BRIEF DESCRIPTION OF THE DRAWINGS
[0006] The drawings described herein are for illustrative purposes
only of selected embodiments and not all possible implementations,
and are not intended to limit the scope of the present disclosure.
The present disclosure will become more fully understood from the
detailed description and the accompanying drawings, wherein:
[0007] FIG. 1 is a schematic illustration of an engine assembly
according to the present disclosure;
[0008] FIG. 2 is a schematic illustration of a control module of
the engine assembly of FIG. 1; and
[0009] FIG. 3 is an illustration of a flow diagram for operation of
the auto-ignition mitigation method.
[0010] Corresponding reference numerals indicate corresponding
parts throughout the several views of the drawings.
DETAILED DESCRIPTION
[0011] The following description is merely illustrative in nature
and is in no way intended to limit the disclosure, its application,
or uses. For purposes of clarity, the same reference numbers will
be used in the drawings to identify similar elements. As used
herein, the phrase at least one of A, B, and C should be construed
to mean a logical (A or B or C), using a non-exclusive logical or.

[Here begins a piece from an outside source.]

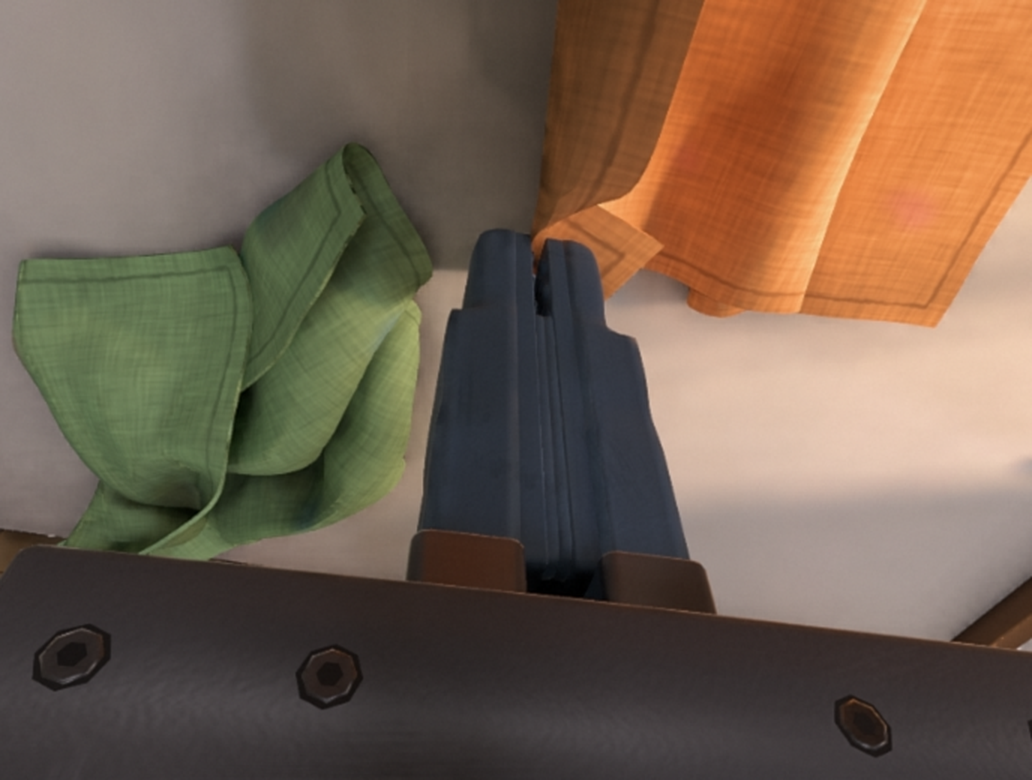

It should be understood that steps within a method may be executed
in different order without altering the principles of the present
disclosure.
[0012] As used herein, the term module may refer to, be part of, or
include an Application Specific Integrated Circuit (ASIC); an
electronic circuit; a combinational logic circuit; a field
programmable gate array (FPGA); a processor (shared, dedicated, or
group) that executes code; other suitable components that provide
the described functionality; or a combination of some or all of the
above, such as in a system-on-chip. The term module may include
memory (shared, dedicated, or group) that stores code executed by
the processor.
[0013] The term code, as used above, may include software,
firmware, and/or microcode, and may refer to programs, routines,
functions, classes, and/or objects. The term shared, as used above,
means that some or all code from multiple modules may be executed
using a single (shared) processor. In addition, some or all code
from multiple modules may be stored by a single (shared) memory.
The term group, as used above, means that some or all code from a
single module may be executed using a group of processors. In
addition, some or all code from a single module may be stored using
a group of memories.
[0014] The apparatuses and methods described herein may be
implemented by one or more computer programs executed by one or
more processors. The computer programs include processor-executable
instructions that are stored on a non-transitory tangible computer
readable medium. The computer programs may also include stored
data. Non-limiting examples of the non-transitory tangible computer
readable medium are nonvolatile memory, magnetic storage, and
optical storage.
[0015] Referring to FIG. 1, an exemplary engine 10 is schematically
illustrated. The engine 10 may include a crankshaft 14, pistons 16,
intake valves 18, exhaust valves 20, spark plugs 22, and fuel
injectors 24. The present disclosure is illustrated in combination
with an inline four cylinder arrangement for simplicity. However,
it is understood that the present disclosure applies equally to any
number of piston-cylinder arrangements, as well as a variety of
engine configurations including, but not limited to, inline,
V-configuration and horizontally opposed arrangements.
[0016] The engine 10 includes an engine block defining cylinders
26, 28, 30, 32 and a cylinder head defining intake ports 34 and
exhaust ports 36. The pistons 16 are located in the cylinders 26,
28, 30, 32 and engaged with the crankshaft 14. The intake valves 18
are located in the intake ports 34 and the exhaust valves 20 are
located in the exhaust ports 36. The spark plugs 22 and fuel
injectors 24 are in communication with the cylinders 26, 28, 30,
32. In the present non-limiting example, the fuel injectors 24 are
in direct communication with the cylinders 26, 28, 30, 32, forming
a direct injection arrangement. However, it is understood that the
present disclosure is not limited to direct injection applications
and may also apply to port injection arrangements.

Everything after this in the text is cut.